Alaskans and visitors may be able to see an artificial airglow in the sky created by the High-frequency Active Auroral Research Program during a four-day research campaign that starts Saturday.

Scientists from the University of Alaska Fairbanks, Cornell University, University of Colorado Denver, University of Florida and Georgia Institute of Technology will conduct a variety of experiments at the UAF-operated research site.

The experiments will focus on the ionosphere, the region of the atmosphere between about 30 and 350 miles above the Earth's surface.

Scientists will investigate ionosphere mechanisms that cause optical emissions. They'll also try to understand whether certain plasma waves—gas so hot that electrons get knocked off atoms—amplify other very low frequency waves. And they'll investigate how satellites can use in the ionosphere for collision detection and avoidance.

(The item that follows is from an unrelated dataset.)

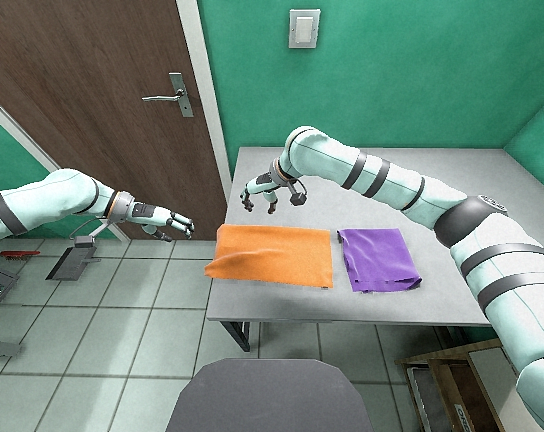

Each day, the airglow could be visible up to 300 hundred miles from the HAARP facility in Gakona. The site lies about 200 miles northeast of Anchorage and 230 miles southeast of Fairbanks, or about 300 to 350 kilometers.

HAARP creates airglow by exciting electrons in Earth's ionosphere, similar to how creates natural aurora, with on and off pulses of radio transmissions. HAARP's Ionospheric Research Instrument, a phased array of 180 high-frequency antennas spread across 33 acres, can radiate 3.6 megawatts into the upper atmosphere and ionosphere.

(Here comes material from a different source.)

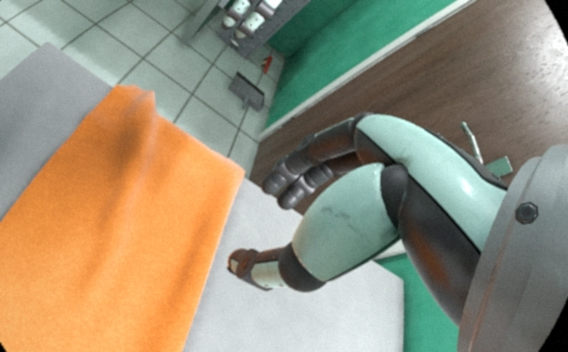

The airglow, if visible, will appear as a faint red or possibly green patch. Because of the way the human eye operates, the airglow might be easier to see when looking just to the side.

HAARP artificial airglow may be widely visible in Alaska
This chart shows the approximate elevation angle per distance from HAARP a person will need to be at to observe the airglow. Credit: HAARP.

HAARP will create an airglow at a specific point in the sky. The angle of visibility for anyone wanting to look for it will depend on a person's distance from HAARP.

HAARP transmission frequencies will vary but will occur between 2.8 and 10 megahertz. Actual transmit days and times are highly variable based on ionospheric and/or geomagnetic conditions.

Additional information about the research campaign will be available on the HAARP website.

The National Science Foundation in 2021 awarded the UAF Geophysical Institute a five-year, $9.3 million grant to establish the Subauroral Geophysical Observatory at HAARP. The observatory explores Earth's and geospace environment.

The grant has supported several HAARP research campaigns, including this one. It also helped fund the return to HAARP of the Polar Aeronomy and Radio Science Summer School, which hosted more than 50 researchers in August.

The Air Force originally developed and owned HAARP but transferred the research instruments to UAF in August 2015. UAF operates the site under an agreement with the Air Force.

Pilots flying in the Gulkana area are asked to check with the Federal Aviation Administration for temporary flight restriction details.